NURSE (entering with a jug of hot water): What! You’re not serious, Mrs Hemstock.
MRS HEMSTOCK: Aren’t I? But I am. An’ ‘e’ll do it one o’ these days, if ‘e’s not a’ready. I ‘avena clapped eyes on him for five days.
NURSE: How is that?
MRS HEMSTOCK: Eh, dunna ax me. ‘E niver comes in if ‘e can ‘elp it.
NURSE: How strange! Why is it, do you think?
MRS HEMSTOCK: Summat’s gen ‘im mulligurles. ‘E’ll not live long.
NURSE: What! Harry? He’s quite young, and has nothing the matter, has he?
MRS HEMSTOCK: You know, Nurse, I ‘as a fish inside me. I wor like Jonah back’ards. I used ter feel it floppin’ about in my inside like a good ‘un, an’ nobody’d get it out —
NURSE: But Harry hasn’t got a fish in his inside —
MRS HEMSTOCK: ‘E ‘asna — but I believe ‘e’s got a leech.
NURSE: Oh!
MRS HEMSTOCK: Dunna thee wet my ‘air, Nurse — it ma’es it go grey.
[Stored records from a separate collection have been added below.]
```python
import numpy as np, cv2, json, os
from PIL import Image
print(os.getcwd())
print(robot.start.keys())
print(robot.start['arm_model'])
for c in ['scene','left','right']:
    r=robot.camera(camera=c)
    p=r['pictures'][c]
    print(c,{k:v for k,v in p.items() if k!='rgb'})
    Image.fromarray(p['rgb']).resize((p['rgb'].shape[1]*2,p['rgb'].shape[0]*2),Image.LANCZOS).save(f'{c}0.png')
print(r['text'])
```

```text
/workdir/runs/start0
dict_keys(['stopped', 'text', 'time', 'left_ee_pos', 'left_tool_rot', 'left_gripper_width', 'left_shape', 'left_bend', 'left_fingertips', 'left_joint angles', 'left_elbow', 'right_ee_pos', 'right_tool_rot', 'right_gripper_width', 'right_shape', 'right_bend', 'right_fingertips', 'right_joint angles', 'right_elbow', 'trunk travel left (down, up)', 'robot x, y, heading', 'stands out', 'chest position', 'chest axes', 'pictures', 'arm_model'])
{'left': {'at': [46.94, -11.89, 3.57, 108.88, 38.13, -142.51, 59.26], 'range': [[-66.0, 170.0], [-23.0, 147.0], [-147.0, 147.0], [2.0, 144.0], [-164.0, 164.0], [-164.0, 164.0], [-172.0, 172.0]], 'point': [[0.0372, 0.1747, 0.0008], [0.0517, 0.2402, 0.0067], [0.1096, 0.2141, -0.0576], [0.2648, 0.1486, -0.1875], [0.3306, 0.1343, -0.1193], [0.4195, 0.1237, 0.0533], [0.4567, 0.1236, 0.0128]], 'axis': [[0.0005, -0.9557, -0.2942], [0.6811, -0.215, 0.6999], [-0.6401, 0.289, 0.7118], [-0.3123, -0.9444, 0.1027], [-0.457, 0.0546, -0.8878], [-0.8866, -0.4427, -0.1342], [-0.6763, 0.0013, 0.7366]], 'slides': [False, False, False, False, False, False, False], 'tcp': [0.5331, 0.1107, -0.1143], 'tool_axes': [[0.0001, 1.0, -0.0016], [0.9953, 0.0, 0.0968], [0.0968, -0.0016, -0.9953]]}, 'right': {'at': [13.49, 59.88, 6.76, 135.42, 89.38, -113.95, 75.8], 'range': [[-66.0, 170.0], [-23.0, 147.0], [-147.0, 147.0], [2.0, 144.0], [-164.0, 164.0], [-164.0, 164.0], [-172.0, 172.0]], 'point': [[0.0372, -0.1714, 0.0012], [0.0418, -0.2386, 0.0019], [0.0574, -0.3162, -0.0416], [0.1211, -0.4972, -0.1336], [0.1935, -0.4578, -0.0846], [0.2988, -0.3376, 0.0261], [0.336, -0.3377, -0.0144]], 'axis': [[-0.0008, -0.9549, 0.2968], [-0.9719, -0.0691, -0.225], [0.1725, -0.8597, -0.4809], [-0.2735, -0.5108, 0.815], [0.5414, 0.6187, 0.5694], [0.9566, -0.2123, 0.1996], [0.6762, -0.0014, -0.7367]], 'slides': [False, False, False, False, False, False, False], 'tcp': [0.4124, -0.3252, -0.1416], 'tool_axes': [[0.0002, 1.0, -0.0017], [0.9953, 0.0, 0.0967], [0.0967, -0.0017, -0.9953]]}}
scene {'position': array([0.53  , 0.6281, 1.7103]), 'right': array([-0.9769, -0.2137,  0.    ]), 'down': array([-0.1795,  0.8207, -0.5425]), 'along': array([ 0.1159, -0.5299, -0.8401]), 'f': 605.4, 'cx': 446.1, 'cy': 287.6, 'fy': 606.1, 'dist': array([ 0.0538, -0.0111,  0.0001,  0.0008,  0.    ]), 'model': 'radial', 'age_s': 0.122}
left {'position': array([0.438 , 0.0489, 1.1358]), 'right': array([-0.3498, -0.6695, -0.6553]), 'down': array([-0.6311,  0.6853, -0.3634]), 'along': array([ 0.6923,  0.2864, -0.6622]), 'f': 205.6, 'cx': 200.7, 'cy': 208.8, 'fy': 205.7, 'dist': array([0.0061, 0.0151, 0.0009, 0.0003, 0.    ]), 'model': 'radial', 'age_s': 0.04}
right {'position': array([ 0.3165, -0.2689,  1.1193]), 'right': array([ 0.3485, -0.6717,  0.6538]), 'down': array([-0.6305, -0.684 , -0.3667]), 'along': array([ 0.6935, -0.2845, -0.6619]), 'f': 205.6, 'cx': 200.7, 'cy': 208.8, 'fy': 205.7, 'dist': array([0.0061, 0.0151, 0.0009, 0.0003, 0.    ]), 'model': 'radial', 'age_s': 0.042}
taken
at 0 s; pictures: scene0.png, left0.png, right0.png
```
NURSE (smiling): Very well, I’ll be careful. But what makes you say Harry has a leech in his inside?
MRS HEMSTOCK: On ‘is ‘eart. ‘Asn’t ter noticed ‘e gets as white-faced as a flat fish? It’s that.
NURSE: Oh, and did he swallow it?
MRS HEMSTOCK: ‘E didna. ‘E bred it like a mackerel’s head breeds maggots.
NURSE: How dreadful!
MRS HEMSTOCK: When you’ve owt up with you, you allers breed summat.
NURSE: And what was up with Mr Hemstock?
MRS HEMSTOCK: With our Mester?
NURSE: With Harry.
MRS HEMSTOCK: You knowed, didna you, as ‘e’d had ructions wi’ Rachel Wilcox?
NURSE: No.
MRS HEMSTOCK: Oh, yes. ‘E fell off ‘is bike eighteen month sin’, a’most into her lap, an’ ‘er’s been sick for ‘im ever sin’.
NURSE: But he didn’t care for her?
MRS HEMSTOCK: I dunno. ‘E went out wi’ ‘er for about twelve month — but ‘e never wanted ‘er. ‘E’s funny, an’ allers ‘as been.
NURSE: Rather churlish?
MRS HEMSTOCK: No— ‘e wor allers one o’ the’ lovin’ sor’ when ‘e wor but a lad, ‘d follow me about, and “mammy” me.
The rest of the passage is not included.